Andrea Crotti wrote:
On 09/23/2011 10:31 AM, Peter Otten wrote:

Inside __getattribute__() you ask for self.first_var which triggers another
__getattribute__() call that once again trys to determine the first_var
attribute before it returns...

Try using __getattr__() instead which is only triggered for non-existent
attributes

def __getattr__(self, name):
     return getattr(self.first_var, name)

or check for the attributes you don't want to delegate explicitly:

def __getattribute__(self, name):
     if name == "first_var":
         return super(PSIVar, self).__getattribute__(name)

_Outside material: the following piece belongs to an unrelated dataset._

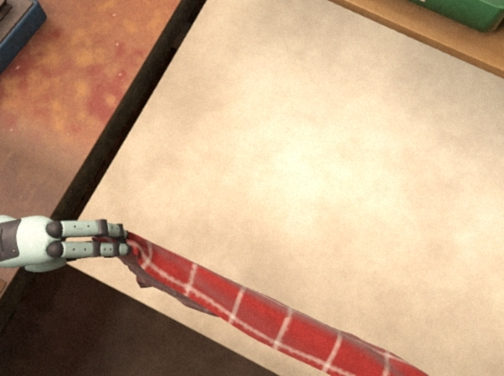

Right thanks a lot it works perfectly.
I don't like too much, however, to mess around in this way, maybe it's better if I just fork the project
and patch the original code.

In this way maybe I can also contribute to it with patches (if they are accepted)...
Did you consider subclassing your Var class ? This is how you extend a class behavior in OOP.

class PSIVar(var):
   def __init__(self, name, desc, other=None, fun=None):
       var.__init__(self, name, desc)
       if other is not None:
           self.other = other
           self.fun = fun
           assert callable(self.fun)

v1 = PSIVar('name', 'desc')

that's it.

By the way, don't create instance attribute conditionally. Your PSIVar instance should always have a 'other' attribute, its value can be None though.